Bowers D T, Chhabra P, Langman L, Botchwey E A, Brayman K L
Biomedical Engineering, University of Virginia, Charlottesville, Virginia 22908, USA.
Transplant Proc. 2011 Nov;43(9):3285-7. doi: 10.1016/j.transproceed.2011.09.008.
Nanofiber scaffolds could improve islet transplant success by physically mimicking the shape of extracellular matrix and by acting as a drug-delivery vehicle. Scaffolds implanted in alternate transplant sites must be prevascularized or very quickly vascularized following transplantation to prevent hypoxia-induced islet necrosis. The local release of the S1P prodrug FTY720 induces diameter enlargement and increases in length density. The objective of this preliminary study was to evaluate length and diameter differences between diabetic and nondiabetic animals implanted with FTY720-containing electrospun scaffolds using intravital imaging of dorsal skinfold window chambers.
Electrospun mats of randomly oriented fibers we created from polymer solutions of PLAGA (50:50 LA:GA) with and without FTY720 loaded at a ratio of 1:200 (FTY720:PLAGA by wt). The implanted fiber mats were 4 mm in diameter and ∼0.2 mm thick. Increases in length density and vessel diameter were assessed by automated analysis of images over 7 days in RAVE, a Matlab program.
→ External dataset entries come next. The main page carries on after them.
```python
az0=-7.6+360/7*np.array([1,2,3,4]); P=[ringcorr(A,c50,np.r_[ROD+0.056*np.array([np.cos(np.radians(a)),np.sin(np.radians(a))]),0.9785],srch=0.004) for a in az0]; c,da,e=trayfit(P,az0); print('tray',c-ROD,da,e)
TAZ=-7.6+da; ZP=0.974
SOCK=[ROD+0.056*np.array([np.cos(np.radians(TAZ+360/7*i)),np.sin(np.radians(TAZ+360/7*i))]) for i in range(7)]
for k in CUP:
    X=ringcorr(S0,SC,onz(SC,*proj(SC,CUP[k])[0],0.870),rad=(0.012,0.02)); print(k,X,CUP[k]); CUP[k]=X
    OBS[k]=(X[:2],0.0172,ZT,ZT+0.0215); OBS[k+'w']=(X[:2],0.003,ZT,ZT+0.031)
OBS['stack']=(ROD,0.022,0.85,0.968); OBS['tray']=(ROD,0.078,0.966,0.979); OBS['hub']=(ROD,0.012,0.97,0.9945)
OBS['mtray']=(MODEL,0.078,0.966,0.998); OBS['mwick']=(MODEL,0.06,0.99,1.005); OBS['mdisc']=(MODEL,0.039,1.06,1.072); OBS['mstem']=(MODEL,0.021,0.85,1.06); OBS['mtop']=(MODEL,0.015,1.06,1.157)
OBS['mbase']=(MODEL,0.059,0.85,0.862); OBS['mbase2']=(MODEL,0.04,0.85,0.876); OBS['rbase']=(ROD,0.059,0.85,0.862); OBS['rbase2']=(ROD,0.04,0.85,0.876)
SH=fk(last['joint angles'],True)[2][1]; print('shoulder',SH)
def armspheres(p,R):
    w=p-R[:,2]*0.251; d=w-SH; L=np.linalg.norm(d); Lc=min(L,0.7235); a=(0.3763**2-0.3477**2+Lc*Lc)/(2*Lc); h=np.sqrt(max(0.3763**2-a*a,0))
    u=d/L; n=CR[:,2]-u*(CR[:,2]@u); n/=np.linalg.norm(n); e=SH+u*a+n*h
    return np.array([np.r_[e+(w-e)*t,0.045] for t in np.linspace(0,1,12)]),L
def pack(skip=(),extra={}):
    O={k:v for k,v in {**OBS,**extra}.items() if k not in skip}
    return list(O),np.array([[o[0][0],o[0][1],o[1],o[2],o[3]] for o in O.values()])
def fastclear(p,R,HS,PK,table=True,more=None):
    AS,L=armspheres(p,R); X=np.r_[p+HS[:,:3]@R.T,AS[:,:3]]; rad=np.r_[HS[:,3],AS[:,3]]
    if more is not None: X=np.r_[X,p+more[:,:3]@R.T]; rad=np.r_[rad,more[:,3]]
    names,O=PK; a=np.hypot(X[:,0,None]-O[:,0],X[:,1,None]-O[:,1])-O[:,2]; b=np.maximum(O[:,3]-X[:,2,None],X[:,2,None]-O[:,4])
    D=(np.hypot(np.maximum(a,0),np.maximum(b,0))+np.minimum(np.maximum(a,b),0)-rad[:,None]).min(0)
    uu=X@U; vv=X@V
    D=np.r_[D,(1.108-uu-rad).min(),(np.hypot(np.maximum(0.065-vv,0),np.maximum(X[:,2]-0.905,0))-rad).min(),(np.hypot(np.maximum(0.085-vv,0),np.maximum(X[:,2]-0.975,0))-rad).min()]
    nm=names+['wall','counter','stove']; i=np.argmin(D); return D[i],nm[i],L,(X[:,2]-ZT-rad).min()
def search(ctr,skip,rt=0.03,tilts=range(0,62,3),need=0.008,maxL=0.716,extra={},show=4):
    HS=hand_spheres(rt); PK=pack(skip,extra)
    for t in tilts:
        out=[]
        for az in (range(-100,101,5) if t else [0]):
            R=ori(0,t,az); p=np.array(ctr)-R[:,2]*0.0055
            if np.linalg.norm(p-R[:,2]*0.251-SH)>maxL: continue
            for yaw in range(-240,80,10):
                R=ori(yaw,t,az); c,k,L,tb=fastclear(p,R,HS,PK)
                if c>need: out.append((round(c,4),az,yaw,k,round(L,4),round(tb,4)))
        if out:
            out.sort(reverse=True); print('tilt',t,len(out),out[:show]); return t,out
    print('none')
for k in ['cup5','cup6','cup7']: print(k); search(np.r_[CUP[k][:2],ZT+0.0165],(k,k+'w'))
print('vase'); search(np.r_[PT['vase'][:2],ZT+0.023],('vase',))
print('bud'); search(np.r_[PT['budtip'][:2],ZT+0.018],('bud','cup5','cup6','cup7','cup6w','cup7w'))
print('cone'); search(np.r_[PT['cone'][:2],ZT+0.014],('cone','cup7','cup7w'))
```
Image analysis of repeated measures of microvessel metrics demonstrated a significant increase in the length density from day 0 to day 7 in the moderately diabetic animals of this preliminary study (P < .05). Furthermore, significant differences in length density at day 0 and day 3 were found between recently STZ-induced moderately diabetic and nondiabetic animals in response to FTY720 local release (P < .05, Student t test).
Driving the islet revascularization process using local release of factors, such as FTY720, from biodegradable polymers makes an attractive system for the improvement of islet transplant success. Preliminary study results suggest that a recently induced moderately diabetic state may potentiate the mechanism by which local release of FTY720 from polymer fibers increases length density of microvessels. Therefore, local release of S1P receptor-targeted drugs is under further investigation for improvement of transplanted islet function.
纳米纤维支架可以通过物理模拟细胞外基质的形状以及作为药物递送载体来提高胰岛移植的成功率。植入替代移植部位的支架必须在移植前进行血管化或在移植后非常迅速地血管化,以防止缺氧诱导的胰岛坏死。鞘氨醇-1-磷酸(S1P)前药芬戈莫德(FTY720)的局部释放可诱导血管直径增大并增加长度密度。这项初步研究的目的是使用背部皮褶窗口室的活体成像来评估植入含FTY720的电纺支架的糖尿病动物和非糖尿病动物之间的长度和直径差异。
我们从聚乳酸-羟基乙酸共聚物(PLAGA,乳酸与乙醇酸比例为50:50)的聚合物溶液中制备了随机取向纤维的电纺垫,其中一些电纺垫按1:200(FTY720与PLAGA的重量比)的比例负载了FTY720,另一些未负载。植入的纤维垫直径为4毫米,厚度约为0.2毫米。通过Matlab程序RAVE对图像进行7天的自动分析,评估长度密度和血管直径的增加情况。
对微血管指标的重复测量进行图像分析表明,在这项初步研究的中度糖尿病动物中,从第0天到第7天长度密度显著增加(P < 0.05)。此外,在最近通过链脲佐菌素诱导的中度糖尿病动物和非糖尿病动物中,在第0天和第3天,对FTY720局部释放的反应中,长度密度存在显著差异(P < 0.05,学生t检验)。
利用可生物降解聚合物局部释放如FTY720等因子来驱动胰岛血管再生过程,为提高胰岛移植成功率提供了一个有吸引力的系统。初步研究结果表明,最近诱导的中度糖尿病状态可能增强了FTY720从聚合物纤维局部释放增加微血管长度密度的机制。因此,针对S1P受体的药物局部释放正在进一步研究,以改善移植胰岛的功能。